WASHINGTON -- While some diseases leave the patient with immunity against future attacks, people with dengue fever get sicker the second time around. Scientists now believe they know why, and their finding may help lead to ways to fight the dangerous mosquito-borne illness...

By Randolph E. Schmid, The Associated Press

WASHINGTON -- While some diseases leave the patient with immunity against future attacks, people with dengue fever get sicker the second time around. Scientists now believe they know why, and their finding may help lead to ways to fight the dangerous mosquito-borne illness.

The problem is "original antigenic sin" on the part of the immune system, according to a team led by Gavin Screaton of the MRC Human Immunology Unit at Weatherall Institute of Molecular Medicine at John Radcliffe Hospital in Oxford, England. Antigens battle diseases invading the body.

There are four subtypes of dengue, pronounced ding'-ee, and people infected with the disease mount an immune response to fight off the version that infects them.

If a patient later acquires a different subtype, however, the immune system mounts an attack directed at the original form of the disease, the researchers found in a study of volunteers in Thailand.

That means they produce immune cells that are less effective against the new form, which can then attack the victim more strongly, the team reports in a paper scheduled for the July issue of the journal Nature Medicine.

The paper by Screaton, Prida Malasit of Mahidol University in Bangkok, Thailand, and others, was being published today online.

Dengue fever causes severe headaches, fever and rashes. The more serious dengue hemorrhagic fever has a fatality rate of 5 percent, according to the Centers for Disease Control and Prevention. The virus is estimated to affect as many as 50 million people annually in tropical areas and kill 12,000 or so. No vaccine or specific treatment has been found.

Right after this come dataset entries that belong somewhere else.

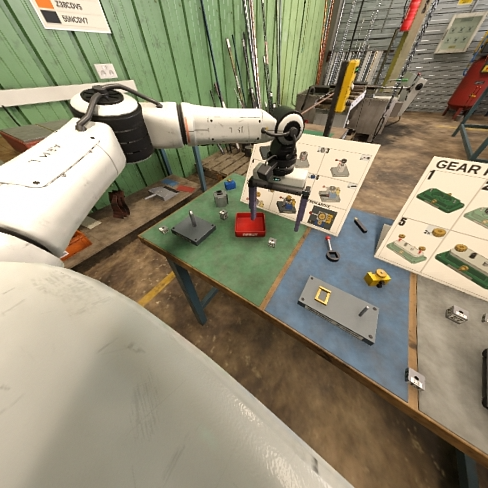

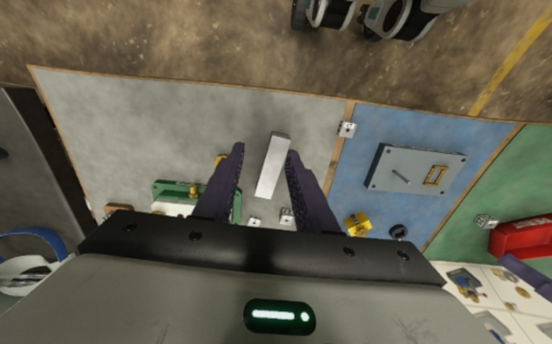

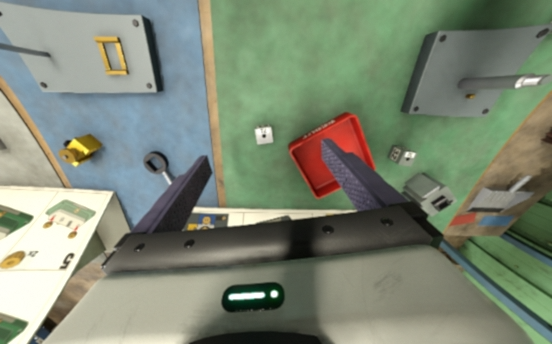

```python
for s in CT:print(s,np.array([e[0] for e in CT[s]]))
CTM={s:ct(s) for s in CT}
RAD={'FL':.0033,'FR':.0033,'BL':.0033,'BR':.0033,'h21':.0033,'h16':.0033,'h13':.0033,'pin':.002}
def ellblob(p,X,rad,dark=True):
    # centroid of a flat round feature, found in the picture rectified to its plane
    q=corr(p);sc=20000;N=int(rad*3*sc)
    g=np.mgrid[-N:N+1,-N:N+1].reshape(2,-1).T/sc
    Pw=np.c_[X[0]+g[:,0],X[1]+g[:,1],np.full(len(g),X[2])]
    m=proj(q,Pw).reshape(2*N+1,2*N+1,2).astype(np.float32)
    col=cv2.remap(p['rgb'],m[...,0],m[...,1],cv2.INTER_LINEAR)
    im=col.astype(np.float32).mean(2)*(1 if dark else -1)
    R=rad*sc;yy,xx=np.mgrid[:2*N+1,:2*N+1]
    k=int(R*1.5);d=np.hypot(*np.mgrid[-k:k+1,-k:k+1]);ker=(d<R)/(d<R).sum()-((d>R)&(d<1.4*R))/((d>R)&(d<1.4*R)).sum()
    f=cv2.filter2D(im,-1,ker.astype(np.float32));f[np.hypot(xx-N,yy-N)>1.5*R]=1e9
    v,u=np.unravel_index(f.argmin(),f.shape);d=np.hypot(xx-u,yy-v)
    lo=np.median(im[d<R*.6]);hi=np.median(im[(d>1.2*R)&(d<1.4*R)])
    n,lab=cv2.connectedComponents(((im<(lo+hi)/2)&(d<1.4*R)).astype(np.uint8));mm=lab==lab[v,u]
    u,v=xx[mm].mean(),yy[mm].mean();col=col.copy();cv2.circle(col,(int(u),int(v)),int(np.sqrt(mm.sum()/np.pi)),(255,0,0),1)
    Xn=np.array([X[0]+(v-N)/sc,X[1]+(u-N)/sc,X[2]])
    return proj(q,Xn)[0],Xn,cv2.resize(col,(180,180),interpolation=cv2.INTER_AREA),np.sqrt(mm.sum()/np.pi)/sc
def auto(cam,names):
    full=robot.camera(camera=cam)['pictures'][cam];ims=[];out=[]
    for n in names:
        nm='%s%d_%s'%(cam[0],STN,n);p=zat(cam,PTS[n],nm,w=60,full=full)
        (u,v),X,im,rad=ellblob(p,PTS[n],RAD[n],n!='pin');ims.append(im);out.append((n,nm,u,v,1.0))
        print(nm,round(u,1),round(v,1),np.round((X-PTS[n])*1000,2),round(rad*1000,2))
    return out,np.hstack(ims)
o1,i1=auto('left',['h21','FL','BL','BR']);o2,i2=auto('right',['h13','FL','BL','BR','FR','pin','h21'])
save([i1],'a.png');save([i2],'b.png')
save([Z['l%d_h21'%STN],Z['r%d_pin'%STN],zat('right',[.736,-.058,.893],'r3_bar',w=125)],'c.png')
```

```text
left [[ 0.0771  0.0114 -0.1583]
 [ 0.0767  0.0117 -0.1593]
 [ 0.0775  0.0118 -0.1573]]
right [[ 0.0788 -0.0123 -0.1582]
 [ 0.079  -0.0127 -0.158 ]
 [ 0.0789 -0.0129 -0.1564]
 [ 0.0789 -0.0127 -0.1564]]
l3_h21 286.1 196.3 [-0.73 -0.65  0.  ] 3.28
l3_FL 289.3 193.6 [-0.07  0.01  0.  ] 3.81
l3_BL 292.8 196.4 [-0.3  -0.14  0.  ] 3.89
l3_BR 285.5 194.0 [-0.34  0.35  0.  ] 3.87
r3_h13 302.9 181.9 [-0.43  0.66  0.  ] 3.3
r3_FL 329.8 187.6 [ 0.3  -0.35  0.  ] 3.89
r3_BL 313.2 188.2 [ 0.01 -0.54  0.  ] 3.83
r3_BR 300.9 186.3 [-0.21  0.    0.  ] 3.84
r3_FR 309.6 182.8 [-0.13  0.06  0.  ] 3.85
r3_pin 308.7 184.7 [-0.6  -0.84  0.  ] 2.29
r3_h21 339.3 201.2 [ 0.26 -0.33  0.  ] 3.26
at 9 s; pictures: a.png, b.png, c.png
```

Having the body respond to the wrong form of the dengue virus complicates the process of developing a vaccine. That is because a vaccine uses a dead or weakened virus to mimic an infection, so the body will recognize the invader and be ready to attack it.

For example, if the vaccine were to use Virus A, the immune system would learn to recognize that and attack it. Later, if a very similar, but not identical, form of the virus were to show up, the body would mobilize against the original one and produce immune cells that might not be fully effective against the new invader.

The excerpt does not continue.